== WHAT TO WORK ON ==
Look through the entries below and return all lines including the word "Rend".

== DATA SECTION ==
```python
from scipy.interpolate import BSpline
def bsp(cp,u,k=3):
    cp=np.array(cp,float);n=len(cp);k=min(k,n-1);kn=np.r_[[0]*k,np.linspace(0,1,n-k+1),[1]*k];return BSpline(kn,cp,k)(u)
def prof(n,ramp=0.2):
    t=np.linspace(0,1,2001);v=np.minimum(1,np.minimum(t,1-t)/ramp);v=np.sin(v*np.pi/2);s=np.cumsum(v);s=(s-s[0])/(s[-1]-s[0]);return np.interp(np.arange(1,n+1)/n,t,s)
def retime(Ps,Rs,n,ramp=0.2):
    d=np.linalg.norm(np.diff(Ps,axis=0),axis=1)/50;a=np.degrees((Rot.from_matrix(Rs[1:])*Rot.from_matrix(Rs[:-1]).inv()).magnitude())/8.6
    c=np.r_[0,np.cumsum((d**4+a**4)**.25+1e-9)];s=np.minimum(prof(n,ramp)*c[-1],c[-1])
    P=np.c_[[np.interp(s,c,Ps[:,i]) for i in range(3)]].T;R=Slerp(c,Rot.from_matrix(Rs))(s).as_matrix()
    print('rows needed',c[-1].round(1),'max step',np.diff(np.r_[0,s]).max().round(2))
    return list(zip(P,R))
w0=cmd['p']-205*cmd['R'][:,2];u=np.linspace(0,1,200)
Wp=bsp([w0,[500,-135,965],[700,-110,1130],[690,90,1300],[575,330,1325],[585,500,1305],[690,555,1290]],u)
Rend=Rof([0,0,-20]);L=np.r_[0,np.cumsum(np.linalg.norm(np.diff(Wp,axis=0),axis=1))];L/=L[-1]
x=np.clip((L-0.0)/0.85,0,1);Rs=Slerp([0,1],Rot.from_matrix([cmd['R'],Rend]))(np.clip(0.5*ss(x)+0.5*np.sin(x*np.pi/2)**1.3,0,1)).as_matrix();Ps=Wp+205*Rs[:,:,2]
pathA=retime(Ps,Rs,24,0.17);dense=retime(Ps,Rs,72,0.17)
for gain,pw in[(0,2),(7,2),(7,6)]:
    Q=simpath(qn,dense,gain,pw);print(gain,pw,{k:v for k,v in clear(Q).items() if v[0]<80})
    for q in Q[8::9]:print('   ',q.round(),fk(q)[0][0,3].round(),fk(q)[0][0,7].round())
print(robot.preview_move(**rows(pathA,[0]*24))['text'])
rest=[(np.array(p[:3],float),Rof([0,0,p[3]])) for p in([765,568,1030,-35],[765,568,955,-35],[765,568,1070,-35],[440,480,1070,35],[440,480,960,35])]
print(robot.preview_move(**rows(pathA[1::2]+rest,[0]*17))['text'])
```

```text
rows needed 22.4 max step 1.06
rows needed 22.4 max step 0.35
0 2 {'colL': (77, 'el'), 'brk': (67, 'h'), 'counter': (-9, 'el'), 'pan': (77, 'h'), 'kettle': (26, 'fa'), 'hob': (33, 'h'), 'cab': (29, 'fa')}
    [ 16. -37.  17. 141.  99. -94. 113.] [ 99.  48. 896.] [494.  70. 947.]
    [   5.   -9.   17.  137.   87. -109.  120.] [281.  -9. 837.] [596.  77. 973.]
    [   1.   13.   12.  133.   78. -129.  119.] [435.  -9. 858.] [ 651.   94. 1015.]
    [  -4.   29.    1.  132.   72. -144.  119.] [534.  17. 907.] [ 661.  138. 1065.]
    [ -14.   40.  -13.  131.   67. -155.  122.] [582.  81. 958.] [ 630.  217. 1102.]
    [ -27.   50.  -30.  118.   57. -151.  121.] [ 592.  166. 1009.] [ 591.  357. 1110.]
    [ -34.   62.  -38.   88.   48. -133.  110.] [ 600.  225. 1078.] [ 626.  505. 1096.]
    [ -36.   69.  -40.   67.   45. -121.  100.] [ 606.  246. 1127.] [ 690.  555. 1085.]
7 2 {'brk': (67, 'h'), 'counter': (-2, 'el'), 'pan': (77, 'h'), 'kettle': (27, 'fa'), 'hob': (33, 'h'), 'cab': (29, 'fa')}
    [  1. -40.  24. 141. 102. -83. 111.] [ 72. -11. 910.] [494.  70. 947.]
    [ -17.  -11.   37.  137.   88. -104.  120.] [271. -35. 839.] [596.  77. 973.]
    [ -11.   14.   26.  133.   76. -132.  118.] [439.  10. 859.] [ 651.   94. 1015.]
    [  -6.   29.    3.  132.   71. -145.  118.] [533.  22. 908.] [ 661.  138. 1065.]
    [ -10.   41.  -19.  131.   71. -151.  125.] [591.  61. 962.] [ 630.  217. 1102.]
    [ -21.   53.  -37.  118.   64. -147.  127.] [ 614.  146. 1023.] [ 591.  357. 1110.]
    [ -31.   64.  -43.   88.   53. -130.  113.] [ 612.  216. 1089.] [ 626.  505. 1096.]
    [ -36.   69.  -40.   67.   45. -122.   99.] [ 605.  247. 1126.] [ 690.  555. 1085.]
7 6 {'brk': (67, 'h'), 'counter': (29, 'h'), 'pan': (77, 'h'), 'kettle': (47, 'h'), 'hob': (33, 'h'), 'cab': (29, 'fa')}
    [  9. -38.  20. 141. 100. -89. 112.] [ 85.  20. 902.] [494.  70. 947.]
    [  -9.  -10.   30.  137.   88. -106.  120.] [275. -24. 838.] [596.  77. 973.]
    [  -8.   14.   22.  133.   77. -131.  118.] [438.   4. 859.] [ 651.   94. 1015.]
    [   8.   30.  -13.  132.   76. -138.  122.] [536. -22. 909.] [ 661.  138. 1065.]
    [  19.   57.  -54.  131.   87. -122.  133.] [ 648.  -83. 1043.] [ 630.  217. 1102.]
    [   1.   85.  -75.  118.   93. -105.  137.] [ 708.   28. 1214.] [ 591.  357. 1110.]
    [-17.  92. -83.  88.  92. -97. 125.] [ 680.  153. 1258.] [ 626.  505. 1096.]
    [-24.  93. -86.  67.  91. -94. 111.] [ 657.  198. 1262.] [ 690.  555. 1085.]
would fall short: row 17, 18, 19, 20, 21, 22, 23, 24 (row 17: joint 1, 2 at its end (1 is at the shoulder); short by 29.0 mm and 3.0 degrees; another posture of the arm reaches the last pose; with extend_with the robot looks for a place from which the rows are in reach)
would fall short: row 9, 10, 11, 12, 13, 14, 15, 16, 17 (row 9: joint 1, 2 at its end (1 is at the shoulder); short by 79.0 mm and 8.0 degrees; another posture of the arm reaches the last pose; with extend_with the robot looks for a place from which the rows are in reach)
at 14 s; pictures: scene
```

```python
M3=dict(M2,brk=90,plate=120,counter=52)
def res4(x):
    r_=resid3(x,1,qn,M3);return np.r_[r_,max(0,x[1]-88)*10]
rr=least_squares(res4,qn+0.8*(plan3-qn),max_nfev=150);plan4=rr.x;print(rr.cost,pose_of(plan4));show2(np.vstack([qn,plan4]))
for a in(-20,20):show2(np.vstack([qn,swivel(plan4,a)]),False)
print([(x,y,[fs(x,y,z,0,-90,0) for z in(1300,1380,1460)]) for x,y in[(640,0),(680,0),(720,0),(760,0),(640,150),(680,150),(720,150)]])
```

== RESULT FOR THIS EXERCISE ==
Rend=Rof([0,0,-20]);L=np.r_[0,np.cumsum(np.linalg.norm(np.diff(Wp,axis=0),axis=1))];L/=L[-1]
x=np.clip((L-0.0)/0.85,0,1);Rs=Slerp([0,1],Rot.from_matrix([cmd['R'],Rend]))(np.clip(0.5*ss(x)+0.5*np.sin(x*np.pi/2)**1.3,0,1)).as_matrix();Ps=Wp+205*Rs[:,:,2]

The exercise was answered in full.